• ROSE 18

     

     

                                                            ÇA Y EST ! (BIS)

     

    À la clinique, une mauvaise surprise les attend : le vieux docteur Shaïm, qui a suivi Rose pendant sa grossesse, s'est cassé la jambe. Son remplaçant ne parle pas un mot de français, de sorte qu'Amir se voit dans l'obligation de jouer les interprètes.

    —Le médecin veut t'ausculter, dit-il à Rose, en lui indiquant la table d'examen.

    — Tu restes avec moi ?

    — Non, il préfère pas. Je t'attends dans le couloir. Courage, mon amour !

    Rose, désemparée :

    — Mais… comment je vais comprendre ce qu'il me raconte, si tu t'en vas ?

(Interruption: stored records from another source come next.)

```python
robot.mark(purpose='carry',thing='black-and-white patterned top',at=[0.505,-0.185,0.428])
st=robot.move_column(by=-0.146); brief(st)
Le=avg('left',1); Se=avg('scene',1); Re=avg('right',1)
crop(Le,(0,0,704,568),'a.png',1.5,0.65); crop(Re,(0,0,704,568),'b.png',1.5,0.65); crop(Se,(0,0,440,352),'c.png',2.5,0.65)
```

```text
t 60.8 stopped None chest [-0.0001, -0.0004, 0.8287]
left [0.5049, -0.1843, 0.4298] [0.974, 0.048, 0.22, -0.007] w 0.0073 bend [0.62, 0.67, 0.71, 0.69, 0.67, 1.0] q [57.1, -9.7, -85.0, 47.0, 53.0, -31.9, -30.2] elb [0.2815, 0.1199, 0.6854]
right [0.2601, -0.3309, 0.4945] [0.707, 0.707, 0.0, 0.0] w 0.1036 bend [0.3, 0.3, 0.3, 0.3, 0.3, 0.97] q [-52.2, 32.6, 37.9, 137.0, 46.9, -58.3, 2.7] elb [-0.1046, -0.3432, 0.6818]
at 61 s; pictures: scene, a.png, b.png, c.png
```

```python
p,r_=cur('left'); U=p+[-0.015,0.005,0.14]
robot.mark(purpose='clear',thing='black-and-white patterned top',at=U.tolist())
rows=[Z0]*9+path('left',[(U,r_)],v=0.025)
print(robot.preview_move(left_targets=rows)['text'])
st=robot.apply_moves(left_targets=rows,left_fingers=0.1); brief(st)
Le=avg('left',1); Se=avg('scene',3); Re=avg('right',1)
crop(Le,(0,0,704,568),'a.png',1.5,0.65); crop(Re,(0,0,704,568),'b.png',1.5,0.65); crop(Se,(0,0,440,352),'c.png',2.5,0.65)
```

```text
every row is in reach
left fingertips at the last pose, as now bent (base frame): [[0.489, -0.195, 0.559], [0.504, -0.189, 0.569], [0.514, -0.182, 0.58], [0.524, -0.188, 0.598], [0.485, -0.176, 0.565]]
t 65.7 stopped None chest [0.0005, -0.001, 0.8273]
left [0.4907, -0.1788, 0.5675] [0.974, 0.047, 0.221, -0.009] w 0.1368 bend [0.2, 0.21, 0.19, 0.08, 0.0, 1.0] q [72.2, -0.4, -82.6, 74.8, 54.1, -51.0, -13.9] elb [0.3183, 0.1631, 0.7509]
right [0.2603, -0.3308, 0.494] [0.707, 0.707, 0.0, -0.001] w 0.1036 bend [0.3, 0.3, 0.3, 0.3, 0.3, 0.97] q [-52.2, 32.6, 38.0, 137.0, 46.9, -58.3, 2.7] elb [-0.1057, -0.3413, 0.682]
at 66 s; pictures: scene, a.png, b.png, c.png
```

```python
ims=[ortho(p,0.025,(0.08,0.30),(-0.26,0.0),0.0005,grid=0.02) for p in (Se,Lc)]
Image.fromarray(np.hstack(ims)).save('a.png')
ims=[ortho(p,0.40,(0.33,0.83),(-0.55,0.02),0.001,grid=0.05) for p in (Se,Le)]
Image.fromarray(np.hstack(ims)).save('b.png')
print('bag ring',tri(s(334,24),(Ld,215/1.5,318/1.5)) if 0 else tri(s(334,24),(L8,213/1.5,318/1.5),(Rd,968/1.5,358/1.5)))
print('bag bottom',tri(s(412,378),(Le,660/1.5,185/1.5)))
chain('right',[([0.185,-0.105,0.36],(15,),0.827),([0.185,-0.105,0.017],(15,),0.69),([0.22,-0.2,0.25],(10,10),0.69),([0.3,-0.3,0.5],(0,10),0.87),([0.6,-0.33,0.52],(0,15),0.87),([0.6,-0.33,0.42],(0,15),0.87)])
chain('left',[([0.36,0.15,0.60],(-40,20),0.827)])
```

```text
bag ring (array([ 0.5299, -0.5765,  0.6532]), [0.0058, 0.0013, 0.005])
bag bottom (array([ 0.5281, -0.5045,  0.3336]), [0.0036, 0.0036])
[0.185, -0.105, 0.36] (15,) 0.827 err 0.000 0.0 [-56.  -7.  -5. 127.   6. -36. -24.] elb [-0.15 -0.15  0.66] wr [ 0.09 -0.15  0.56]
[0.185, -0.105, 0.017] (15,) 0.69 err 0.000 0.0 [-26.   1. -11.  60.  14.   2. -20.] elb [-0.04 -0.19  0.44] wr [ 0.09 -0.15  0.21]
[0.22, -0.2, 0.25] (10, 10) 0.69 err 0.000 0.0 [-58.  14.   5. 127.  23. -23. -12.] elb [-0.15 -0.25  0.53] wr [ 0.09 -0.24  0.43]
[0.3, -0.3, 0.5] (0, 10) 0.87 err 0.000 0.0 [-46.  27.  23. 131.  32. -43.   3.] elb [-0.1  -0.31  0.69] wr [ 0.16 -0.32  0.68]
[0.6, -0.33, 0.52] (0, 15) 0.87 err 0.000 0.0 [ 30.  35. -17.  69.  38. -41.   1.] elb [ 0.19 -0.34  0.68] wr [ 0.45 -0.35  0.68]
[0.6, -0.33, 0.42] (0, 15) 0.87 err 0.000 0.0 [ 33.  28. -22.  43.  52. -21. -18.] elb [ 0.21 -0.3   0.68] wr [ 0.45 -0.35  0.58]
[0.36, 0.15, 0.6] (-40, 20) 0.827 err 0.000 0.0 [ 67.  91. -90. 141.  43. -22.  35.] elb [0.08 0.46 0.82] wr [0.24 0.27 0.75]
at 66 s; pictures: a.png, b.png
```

    Dans l'affolement, ses vagues notions d'arabe se sont évaporées ; elle se sent aussi perdue qu'un cosmonaute échoué sur une planète lointaine. Si c'était en son pouvoir, parole d'honneur, elle refuserait d'accoucher dans de telles conditions. Mais on ne retient pas un bébé contre son gré, et le sien, de toute évidence, est mûr pour le grand saut. Les contractions qui se succèdent à un rythme soutenu ne laissent aucun doute là-dessus.

    — Je ne m'éloignerai pas, assure Amir qui n'en mène pas large. Si tu flippes, appelle-moi.

    Il s'éclipse à regret. Avec un soupir fataliste, Rose se déculotte, se hisse sur la table, glisse ses pieds dans les étriers. Encore heureux qu'elle ait déjà pratiqué cet exercice, du temps de Grégoire ! Dans les circonstances présentes, rien ne lui semblerait pire que l'inexpérience.

    Après un rapide contrôle, le médecin lance un ordre à une infirmière. Celle-ci acquiesce puis, débloquant la table sur roulettes,  la pousse vers la pièce voisine.

    — Où m'emmenez-vous ? interroge Rose.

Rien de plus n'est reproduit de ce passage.